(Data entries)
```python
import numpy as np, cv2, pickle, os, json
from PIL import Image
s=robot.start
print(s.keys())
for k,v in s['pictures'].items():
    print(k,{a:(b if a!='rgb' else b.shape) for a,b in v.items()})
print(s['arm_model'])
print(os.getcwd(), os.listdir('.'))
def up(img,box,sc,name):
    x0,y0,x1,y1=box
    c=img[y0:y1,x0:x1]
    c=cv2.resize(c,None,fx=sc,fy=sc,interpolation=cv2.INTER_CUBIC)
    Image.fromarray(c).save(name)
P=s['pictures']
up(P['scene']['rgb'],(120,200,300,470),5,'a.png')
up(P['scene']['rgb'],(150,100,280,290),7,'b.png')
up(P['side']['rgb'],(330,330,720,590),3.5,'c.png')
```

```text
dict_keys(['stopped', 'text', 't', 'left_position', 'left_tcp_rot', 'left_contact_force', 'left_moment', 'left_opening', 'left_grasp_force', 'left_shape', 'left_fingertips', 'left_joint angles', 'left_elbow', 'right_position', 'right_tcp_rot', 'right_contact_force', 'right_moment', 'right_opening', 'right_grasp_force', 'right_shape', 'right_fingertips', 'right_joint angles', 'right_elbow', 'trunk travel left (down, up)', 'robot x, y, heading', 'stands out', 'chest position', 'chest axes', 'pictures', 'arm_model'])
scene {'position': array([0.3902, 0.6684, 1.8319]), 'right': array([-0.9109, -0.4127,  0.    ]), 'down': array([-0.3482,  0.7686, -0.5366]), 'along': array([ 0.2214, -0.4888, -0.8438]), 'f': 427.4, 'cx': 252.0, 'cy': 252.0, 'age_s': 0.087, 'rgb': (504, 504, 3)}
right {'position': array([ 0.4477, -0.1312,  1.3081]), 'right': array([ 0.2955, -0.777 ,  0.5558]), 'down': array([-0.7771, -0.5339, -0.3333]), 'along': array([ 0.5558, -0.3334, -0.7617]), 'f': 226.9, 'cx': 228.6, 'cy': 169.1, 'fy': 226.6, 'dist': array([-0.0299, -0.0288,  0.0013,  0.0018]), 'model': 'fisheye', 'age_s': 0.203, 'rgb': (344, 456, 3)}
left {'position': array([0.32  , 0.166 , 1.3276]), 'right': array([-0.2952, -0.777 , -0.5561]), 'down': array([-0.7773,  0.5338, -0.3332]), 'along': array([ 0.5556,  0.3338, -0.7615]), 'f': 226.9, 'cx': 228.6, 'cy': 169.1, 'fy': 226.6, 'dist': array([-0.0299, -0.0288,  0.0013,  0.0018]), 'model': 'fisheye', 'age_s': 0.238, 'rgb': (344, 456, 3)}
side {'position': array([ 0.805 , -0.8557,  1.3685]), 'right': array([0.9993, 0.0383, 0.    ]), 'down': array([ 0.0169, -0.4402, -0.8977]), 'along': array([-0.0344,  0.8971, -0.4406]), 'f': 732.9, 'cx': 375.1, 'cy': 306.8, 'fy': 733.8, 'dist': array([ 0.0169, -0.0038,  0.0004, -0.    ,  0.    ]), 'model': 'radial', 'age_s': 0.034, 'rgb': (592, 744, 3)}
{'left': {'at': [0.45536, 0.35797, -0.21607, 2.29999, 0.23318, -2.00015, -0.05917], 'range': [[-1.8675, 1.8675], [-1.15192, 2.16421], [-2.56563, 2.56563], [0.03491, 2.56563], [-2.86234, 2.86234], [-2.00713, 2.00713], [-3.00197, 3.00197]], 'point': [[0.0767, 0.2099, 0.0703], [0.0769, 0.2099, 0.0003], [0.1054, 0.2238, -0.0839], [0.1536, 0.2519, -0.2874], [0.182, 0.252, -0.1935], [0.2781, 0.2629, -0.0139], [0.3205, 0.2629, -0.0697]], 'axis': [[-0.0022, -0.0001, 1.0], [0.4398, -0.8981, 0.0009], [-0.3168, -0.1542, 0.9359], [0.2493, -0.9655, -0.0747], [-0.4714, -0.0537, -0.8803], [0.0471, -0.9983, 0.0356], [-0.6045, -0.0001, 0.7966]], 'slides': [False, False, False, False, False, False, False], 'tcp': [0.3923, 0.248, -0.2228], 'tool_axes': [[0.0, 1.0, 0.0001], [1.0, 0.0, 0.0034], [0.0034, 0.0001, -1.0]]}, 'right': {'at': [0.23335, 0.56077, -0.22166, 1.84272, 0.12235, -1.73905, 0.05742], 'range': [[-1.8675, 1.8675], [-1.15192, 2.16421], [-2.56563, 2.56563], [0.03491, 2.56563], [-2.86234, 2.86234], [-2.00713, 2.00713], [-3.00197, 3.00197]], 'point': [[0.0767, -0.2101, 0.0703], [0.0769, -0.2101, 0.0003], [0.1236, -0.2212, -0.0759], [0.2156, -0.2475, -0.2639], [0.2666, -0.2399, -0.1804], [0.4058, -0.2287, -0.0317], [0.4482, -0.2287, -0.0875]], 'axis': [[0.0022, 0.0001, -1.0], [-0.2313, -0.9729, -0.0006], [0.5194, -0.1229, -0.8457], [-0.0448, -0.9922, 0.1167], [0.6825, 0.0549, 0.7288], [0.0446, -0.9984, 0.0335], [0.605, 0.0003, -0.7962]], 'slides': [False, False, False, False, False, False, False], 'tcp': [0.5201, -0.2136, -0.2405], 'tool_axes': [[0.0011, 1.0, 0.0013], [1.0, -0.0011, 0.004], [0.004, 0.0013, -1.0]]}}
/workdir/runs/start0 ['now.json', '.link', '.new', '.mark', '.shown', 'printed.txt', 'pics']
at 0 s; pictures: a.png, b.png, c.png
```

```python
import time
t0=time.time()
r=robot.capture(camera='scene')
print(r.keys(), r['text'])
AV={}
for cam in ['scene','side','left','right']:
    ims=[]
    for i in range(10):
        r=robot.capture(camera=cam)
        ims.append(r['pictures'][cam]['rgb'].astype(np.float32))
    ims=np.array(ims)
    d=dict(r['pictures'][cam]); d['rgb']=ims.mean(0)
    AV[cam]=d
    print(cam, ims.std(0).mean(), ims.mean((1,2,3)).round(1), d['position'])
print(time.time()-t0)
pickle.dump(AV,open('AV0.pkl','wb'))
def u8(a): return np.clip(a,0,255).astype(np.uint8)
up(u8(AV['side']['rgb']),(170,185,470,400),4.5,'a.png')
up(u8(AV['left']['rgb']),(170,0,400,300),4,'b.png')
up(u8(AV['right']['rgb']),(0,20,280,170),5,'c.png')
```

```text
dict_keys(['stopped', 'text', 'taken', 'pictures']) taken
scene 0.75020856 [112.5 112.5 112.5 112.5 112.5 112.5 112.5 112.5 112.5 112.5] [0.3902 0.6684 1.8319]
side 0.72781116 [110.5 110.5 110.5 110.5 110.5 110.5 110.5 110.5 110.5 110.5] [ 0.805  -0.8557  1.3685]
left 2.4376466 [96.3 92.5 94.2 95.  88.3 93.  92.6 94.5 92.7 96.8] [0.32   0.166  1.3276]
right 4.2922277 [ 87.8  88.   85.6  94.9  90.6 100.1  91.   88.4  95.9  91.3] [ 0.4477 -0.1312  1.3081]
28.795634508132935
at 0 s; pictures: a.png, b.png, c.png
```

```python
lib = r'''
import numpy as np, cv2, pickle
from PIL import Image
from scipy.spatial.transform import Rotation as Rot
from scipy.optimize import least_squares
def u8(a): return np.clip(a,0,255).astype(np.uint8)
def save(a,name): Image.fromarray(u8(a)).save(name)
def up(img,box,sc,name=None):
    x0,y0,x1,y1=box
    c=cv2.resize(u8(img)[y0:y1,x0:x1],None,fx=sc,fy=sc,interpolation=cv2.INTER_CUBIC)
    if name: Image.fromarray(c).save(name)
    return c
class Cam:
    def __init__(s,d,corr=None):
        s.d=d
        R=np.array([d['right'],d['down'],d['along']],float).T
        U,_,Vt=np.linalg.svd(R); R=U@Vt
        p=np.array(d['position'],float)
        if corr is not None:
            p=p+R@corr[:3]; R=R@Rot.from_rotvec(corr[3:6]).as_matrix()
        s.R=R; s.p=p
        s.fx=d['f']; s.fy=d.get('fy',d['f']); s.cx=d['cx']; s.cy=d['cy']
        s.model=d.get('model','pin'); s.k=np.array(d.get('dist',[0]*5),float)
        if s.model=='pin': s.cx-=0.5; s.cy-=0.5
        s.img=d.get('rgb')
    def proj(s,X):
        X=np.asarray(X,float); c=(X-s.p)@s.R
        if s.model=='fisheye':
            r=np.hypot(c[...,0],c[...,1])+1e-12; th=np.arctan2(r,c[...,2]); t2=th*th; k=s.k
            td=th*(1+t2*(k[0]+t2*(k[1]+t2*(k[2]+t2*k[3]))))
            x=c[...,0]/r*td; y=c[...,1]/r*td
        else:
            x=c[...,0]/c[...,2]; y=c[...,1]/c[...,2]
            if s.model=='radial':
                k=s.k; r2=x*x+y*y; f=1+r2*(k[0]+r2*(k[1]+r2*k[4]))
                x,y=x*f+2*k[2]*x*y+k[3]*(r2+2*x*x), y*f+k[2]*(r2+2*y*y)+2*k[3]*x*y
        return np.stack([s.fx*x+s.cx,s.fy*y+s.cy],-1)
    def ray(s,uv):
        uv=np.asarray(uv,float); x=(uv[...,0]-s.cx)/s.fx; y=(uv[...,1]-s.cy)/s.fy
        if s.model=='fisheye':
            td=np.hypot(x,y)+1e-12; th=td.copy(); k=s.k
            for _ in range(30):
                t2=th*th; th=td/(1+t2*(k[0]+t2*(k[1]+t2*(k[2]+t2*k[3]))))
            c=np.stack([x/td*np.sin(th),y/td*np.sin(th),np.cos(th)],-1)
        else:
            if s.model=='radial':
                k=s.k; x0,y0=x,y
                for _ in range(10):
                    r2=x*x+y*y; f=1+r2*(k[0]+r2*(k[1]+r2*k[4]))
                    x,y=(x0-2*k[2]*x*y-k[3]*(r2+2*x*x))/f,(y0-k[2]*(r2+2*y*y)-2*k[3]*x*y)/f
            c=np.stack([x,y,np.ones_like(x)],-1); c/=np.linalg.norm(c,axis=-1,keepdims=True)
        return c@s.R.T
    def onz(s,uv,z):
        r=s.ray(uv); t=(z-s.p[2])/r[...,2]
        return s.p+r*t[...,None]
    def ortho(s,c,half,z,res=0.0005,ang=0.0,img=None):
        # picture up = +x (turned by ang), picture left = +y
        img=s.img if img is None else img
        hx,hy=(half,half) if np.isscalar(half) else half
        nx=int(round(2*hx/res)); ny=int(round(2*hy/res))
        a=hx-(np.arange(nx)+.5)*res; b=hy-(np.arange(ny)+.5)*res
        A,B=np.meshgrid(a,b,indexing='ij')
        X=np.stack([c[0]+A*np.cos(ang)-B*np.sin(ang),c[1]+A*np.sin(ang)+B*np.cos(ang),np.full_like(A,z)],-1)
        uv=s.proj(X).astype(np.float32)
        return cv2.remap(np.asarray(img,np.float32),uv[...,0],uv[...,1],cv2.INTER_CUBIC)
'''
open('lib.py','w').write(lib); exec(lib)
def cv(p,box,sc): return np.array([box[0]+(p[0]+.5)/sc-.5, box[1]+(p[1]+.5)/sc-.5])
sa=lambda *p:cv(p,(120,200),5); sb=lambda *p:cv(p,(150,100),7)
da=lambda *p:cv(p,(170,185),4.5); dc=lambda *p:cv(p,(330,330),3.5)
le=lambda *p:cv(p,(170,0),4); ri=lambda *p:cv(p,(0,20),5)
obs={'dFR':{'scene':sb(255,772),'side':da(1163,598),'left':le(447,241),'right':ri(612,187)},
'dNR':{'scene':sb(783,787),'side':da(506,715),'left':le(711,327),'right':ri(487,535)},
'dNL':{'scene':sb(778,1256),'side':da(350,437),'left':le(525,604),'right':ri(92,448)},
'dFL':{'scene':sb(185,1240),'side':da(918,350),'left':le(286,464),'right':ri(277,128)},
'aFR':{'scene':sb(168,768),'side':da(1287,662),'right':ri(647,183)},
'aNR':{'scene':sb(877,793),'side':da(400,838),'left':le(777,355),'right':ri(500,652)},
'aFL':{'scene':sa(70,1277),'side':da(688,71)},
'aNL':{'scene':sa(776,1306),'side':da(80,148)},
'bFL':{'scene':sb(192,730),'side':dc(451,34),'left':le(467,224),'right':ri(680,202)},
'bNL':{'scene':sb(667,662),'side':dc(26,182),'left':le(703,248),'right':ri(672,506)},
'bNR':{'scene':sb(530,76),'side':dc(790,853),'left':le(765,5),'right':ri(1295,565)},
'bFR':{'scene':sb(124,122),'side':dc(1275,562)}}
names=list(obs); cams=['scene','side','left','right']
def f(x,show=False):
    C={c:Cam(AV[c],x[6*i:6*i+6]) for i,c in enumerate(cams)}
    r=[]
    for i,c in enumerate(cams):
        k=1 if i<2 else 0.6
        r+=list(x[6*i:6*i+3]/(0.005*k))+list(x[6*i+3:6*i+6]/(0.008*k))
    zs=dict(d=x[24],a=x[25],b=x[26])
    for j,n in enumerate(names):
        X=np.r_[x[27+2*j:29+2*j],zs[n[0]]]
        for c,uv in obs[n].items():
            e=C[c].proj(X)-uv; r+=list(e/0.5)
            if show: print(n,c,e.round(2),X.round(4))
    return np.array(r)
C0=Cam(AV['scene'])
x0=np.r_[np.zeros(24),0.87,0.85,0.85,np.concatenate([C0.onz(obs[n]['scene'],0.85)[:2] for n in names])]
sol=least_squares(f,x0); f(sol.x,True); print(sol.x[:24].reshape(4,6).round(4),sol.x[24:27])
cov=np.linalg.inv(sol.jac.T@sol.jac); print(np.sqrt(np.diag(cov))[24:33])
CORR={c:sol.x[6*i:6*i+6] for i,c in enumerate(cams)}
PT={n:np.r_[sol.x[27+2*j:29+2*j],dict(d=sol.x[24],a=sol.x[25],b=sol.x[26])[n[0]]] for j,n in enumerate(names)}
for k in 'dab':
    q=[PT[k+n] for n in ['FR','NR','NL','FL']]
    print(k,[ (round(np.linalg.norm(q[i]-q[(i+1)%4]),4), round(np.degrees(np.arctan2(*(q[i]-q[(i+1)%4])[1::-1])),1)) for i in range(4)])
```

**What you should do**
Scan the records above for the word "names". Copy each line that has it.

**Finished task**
names=list(obs); cams=['scene','side','left','right']
    for j,n in enumerate(names):
x0=np.r_[np.zeros(24),0.87,0.85,0.85,np.concatenate([C0.onz(obs[n]['scene'],0.85)[:2] for n in names])]
PT={n:np.r_[sol.x[27+2*j:29+2*j],dict(d=sol.x[24],a=sol.x[25],b=sol.x[26])[n[0]]] for j,n in enumerate(names)}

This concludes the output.